Per-module C4 component views are embedded in each library's section:

All C4 diagrams are generated from docs/structurizr/workspace.dsl via docs/build.sh (Docker required). Edit the DSL and rerun the build to regenerate.

Design Philosophy

1. I/O Independence (tileverse-storage)

We treat data access as a distinct problem from data format.

  • Goal: Read (and write, list, copy, presign) bytes from anywhere (S3, HTTP, Azure, GCS, File) efficiently.
  • Anti-Pattern: Format libraries (like a GeoTIFF reader) implementing their own S3 clients.
  • Solution: Storage provides a unified container API; its RangeReader API exposes the byte-range read surface used by single-file consumers (PMTiles, COG, single-file Parquet).

2. Pure Mathematical Models (tilematrixset)

Spatial reference systems and grid logic are kept separate from data storage.
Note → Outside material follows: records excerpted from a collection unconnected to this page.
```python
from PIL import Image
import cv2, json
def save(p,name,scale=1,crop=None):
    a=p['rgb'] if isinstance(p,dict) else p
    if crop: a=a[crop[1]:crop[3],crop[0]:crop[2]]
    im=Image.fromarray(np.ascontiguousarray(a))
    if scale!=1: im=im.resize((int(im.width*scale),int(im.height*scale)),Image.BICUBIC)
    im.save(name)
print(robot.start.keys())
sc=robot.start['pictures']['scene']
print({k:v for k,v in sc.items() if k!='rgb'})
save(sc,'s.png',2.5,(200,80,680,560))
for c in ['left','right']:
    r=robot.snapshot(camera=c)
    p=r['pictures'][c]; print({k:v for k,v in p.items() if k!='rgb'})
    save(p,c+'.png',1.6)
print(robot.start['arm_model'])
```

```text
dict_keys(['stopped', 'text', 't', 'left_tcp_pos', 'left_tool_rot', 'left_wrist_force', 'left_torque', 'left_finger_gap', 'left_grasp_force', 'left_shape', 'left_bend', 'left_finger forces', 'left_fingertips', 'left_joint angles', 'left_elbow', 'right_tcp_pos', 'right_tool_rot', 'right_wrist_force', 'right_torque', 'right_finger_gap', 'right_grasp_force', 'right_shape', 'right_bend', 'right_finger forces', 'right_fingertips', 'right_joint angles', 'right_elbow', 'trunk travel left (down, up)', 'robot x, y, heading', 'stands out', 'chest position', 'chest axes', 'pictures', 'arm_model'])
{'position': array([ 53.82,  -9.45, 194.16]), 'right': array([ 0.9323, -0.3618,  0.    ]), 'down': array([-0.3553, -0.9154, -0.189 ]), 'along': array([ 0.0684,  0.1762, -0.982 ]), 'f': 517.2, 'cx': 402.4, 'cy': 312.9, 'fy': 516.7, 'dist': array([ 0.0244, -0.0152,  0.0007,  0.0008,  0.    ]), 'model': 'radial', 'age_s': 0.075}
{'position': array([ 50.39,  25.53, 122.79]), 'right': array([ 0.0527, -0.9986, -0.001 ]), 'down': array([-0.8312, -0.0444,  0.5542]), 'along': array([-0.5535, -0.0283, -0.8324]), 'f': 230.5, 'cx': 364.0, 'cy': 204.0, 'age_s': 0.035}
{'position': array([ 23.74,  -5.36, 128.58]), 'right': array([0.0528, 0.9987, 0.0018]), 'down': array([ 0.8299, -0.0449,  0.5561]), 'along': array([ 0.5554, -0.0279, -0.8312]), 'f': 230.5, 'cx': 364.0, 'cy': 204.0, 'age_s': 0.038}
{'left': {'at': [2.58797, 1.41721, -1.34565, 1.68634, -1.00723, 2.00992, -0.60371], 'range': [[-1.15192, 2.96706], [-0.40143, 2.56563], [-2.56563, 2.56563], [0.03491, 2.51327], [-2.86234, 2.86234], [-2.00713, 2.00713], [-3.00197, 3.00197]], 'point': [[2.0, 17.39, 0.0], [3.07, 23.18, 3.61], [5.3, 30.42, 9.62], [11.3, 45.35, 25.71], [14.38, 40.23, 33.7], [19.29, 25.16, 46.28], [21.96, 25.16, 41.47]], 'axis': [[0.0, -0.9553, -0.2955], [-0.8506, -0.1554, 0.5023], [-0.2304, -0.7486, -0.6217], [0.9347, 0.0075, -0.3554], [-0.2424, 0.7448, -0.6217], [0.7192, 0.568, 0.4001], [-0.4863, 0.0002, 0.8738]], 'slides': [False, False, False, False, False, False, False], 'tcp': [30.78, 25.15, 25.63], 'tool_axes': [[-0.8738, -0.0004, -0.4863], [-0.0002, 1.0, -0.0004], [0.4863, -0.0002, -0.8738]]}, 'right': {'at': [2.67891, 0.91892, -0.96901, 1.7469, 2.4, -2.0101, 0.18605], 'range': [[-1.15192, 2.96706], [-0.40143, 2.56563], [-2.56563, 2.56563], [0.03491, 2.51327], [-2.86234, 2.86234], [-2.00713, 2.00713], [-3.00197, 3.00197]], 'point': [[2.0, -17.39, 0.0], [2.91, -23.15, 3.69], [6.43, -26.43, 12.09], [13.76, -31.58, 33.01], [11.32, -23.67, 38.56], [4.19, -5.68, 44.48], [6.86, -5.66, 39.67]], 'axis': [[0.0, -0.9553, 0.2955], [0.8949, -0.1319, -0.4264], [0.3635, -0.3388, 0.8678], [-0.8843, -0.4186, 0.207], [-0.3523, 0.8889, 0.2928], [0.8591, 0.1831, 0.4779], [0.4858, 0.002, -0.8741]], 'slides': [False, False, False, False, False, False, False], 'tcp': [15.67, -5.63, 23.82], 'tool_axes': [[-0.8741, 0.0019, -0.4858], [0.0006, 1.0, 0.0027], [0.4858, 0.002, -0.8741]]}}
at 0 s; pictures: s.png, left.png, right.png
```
  • Goal: Calculate tile coordinates and bounding boxes without external dependencies.
  • Benefit: Can be used by a tile server to calculate grids even if the data source isn't Java-based or uses a different I/O library.

3. Format Specificity (vectortiles, pmtiles)

These libraries handle the parsing and encoding logic for specific file specs.

  • Vector Tiles: Pure Protocol Buffers / JTS transcoding. No I/O logic.
  • PMTiles: Orchestrates RangeReader to fetch specific directory bytes, uses VectorTiles to parse the result, and TileMatrixSet to understand the grid.

Integration Patterns

Direct Usage

Applications often use modules directly:

  • ETL Pipelines: Use vectortiles to convert PostGIS geometry to MVT bytes.
  • Tile Servers: Use tilematrixset to calculate which tiles cover a viewport.
  • Data Access: Use tileverse-storage (its RangeReader API) to fetch partial content from Cloud Optimized GeoTIFFs (COGs) stored on S3.

Composed Usage

The pmtiles library demonstrates the power of composition:

  1. Accepts a RangeReader interface (polymorphic backend).
  2. Uses HilbertCurve (internal) for index lookup.
  3. Returns raw bytes at the reader level; high-level *TileStore wrappers decode on the fly: PMTilesVectorTileStore uses vectortiles to return parsed VectorTile objects, PMTilesRasterTileStore uses javax.imageio.ImageIO to return decoded RenderedImage objects. Both run their decoder against the streaming InputStream overload so no intermediate ByteBuffer is allocated per tile.